Chandragupta sonrió de oreja a oreja, aparentemente encantado con su propio sentido del humor. Traté de hablar, pero tenía la garganta demasiado seca: no pude decir nada. Tragué saliva que pareció papel de lija y lo intenté de nuevo.

—Yo…

Ng miró primero hacia mí y luego Chandragupta hizo otro tanto. Cruzaron la habitación, se inclinaron sobre mí.

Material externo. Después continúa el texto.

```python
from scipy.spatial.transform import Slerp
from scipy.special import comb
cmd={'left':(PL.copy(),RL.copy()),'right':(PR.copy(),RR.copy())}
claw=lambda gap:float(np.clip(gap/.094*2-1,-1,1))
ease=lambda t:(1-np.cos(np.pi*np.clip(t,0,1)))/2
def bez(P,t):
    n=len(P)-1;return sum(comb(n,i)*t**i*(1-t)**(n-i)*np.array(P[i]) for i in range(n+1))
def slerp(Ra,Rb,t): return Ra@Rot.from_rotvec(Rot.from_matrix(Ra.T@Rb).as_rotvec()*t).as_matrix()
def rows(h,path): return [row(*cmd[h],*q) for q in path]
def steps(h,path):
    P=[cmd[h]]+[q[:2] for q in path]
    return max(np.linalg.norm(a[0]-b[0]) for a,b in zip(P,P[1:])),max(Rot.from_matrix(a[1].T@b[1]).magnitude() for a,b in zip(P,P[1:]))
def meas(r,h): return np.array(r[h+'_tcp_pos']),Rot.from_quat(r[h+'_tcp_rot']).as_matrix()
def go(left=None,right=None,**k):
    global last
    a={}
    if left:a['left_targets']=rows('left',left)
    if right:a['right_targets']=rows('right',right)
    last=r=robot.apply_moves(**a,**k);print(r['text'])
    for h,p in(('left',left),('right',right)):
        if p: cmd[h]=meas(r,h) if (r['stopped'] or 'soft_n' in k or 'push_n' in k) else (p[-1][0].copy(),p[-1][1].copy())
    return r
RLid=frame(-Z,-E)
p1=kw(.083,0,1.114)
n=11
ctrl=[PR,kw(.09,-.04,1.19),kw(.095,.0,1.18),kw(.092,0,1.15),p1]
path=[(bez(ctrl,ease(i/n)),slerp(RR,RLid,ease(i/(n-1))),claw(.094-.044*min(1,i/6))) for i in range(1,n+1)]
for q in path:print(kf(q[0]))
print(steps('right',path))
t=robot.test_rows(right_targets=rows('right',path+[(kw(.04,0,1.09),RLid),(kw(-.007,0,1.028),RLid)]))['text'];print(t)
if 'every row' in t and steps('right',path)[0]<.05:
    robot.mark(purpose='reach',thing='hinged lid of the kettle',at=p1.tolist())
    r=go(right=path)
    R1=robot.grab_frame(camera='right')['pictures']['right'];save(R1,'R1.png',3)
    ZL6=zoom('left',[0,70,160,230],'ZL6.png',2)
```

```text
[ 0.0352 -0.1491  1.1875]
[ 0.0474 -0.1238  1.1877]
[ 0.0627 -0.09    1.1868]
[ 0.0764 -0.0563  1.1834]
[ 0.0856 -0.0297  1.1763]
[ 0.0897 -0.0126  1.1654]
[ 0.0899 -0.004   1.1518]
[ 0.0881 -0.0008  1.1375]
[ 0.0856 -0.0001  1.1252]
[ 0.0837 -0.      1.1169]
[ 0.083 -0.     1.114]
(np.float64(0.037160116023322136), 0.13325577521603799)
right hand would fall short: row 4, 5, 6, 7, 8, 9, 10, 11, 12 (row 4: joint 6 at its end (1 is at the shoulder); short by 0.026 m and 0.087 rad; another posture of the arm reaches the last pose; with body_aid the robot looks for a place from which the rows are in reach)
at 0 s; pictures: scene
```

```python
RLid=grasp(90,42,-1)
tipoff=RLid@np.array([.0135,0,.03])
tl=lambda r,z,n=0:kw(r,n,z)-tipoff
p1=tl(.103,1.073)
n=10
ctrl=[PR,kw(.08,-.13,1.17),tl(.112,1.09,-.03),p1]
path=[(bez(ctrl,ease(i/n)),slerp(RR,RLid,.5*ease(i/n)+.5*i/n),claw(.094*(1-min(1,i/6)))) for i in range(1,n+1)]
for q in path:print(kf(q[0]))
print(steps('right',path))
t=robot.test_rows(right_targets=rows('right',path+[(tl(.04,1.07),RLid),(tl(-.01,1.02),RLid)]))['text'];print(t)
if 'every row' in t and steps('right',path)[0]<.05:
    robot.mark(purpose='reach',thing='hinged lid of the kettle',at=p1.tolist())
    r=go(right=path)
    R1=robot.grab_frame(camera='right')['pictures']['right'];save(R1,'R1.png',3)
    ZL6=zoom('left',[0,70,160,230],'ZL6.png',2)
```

—Bueno, hola —dijo Chandragupta, sonriendo, sus ojos oscuros encogiéndose al hacerlo—. ¿Cómo se encuentra?

—Tengo sed.

—Naturalmente.

Chandragupta buscó un grifo, pero era el hospital de Ng: ella sí sabía dónde estaba. Me trajo rápidamente un vaso de papel lleno de agua fría. Me obligué a levantar la cabeza de la almohada; no me pesaba mucho, pero sentía como si me estuvieran dando martillazos en las sienes. Tomé un sorbo, luego otro.

—Gracias —le dije, y luego miré a Chandragupta—. ¿Bien?

—Sí. ¿Y usted?

—No, no. Quiero decir, ¿cómo ha salido?

—Muy bien, casi todo. Hubo un pequeño problema… El nidus estaba muy retorcido; aislarlo fue difícil. Pero al final… éxito.

Me sentí aliviado.

—¿Entonces estoy curado?

—Oh, sí, desde luego.

—¿No hay ninguna posibilidad de una cascada de venas rotas?

Él sonrió.

—No más de la que tiene cualquiera, así que… cuidado con el colesterol.

Sentí no sólo la liviandad de la gravedad lunar: me sentí flotar ingrávido.